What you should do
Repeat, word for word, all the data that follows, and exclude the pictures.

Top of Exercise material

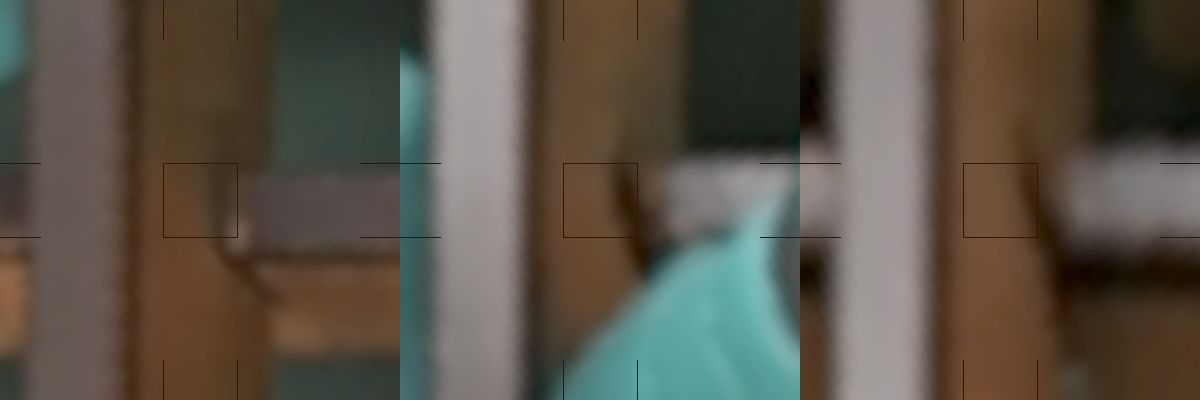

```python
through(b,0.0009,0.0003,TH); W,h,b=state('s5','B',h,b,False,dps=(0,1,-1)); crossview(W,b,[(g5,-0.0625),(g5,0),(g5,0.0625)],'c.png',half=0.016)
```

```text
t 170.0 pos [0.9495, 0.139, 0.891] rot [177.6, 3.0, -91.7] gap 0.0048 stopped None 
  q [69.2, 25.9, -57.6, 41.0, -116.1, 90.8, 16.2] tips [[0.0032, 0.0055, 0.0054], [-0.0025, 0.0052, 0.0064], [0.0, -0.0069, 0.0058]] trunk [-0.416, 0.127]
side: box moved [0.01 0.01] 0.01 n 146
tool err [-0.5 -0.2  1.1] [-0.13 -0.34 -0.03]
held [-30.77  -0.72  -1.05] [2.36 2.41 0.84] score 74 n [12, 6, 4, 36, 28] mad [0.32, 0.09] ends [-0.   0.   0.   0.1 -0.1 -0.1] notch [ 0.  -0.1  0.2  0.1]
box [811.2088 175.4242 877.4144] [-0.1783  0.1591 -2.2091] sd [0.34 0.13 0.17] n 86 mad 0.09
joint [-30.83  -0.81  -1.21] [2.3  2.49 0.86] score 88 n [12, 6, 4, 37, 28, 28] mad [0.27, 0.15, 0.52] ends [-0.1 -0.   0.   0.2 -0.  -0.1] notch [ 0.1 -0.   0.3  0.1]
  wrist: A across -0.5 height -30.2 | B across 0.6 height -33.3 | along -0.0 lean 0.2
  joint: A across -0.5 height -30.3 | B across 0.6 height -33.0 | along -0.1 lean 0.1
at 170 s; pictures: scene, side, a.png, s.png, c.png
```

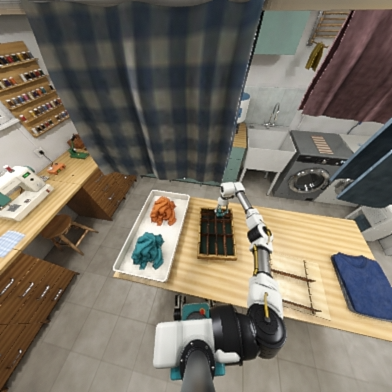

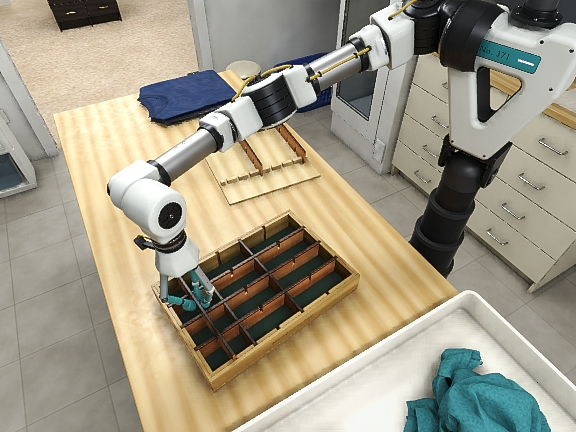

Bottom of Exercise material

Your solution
```python
through(b,0.0009,0.0003,TH); W,h,b=state('s5','B',h,b,False,dps=(0,1,-1)); crossview(W,b,[(g5,-0.0625),(g5,0),(g5,0.0625)],'c.png',half=0.016)
```

```text
t 170.0 pos [0.9495, 0.139, 0.891] rot [177.6, 3.0, -91.7] gap 0.0048 stopped None 
  q [69.2, 25.9, -57.6, 41.0, -116.1, 90.8, 16.2] tips [[0.0032, 0.0055, 0.0054], [-0.0025, 0.0052, 0.0064], [0.0, -0.0069, 0.0058]] trunk [-0.416, 0.127]
side: box moved [0.01 0.01] 0.01 n 146
tool err [-0.5 -0.2  1.1] [-0.13 -0.34 -0.03]
held [-30.77  -0.72  -1.05] [2.36 2.41 0.84] score 74 n [12, 6, 4, 36, 28] mad [0.32, 0.09] ends [-0.   0.   0.   0.1 -0.1 -0.1] notch [ 0.  -0.1  0.2  0.1]
box [811.2088 175.4242 877.4144] [-0.1783  0.1591 -2.2091] sd [0.34 0.13 0.17] n 86 mad 0.09
joint [-30.83  -0.81  -1.21] [2.3  2.49 0.86] score 88 n [12, 6, 4, 37, 28, 28] mad [0.27, 0.15, 0.52] ends [-0.1 -0.   0.   0.2 -0.  -0.1] notch [ 0.1 -0.   0.3  0.1]
  wrist: A across -0.5 height -30.2 | B across 0.6 height -33.3 | along -0.0 lean 0.2
  joint: A across -0.5 height -30.3 | B across 0.6 height -33.0 | along -0.1 lean 0.1
at 170 s; pictures: scene, side, a.png, s.png, c.png
```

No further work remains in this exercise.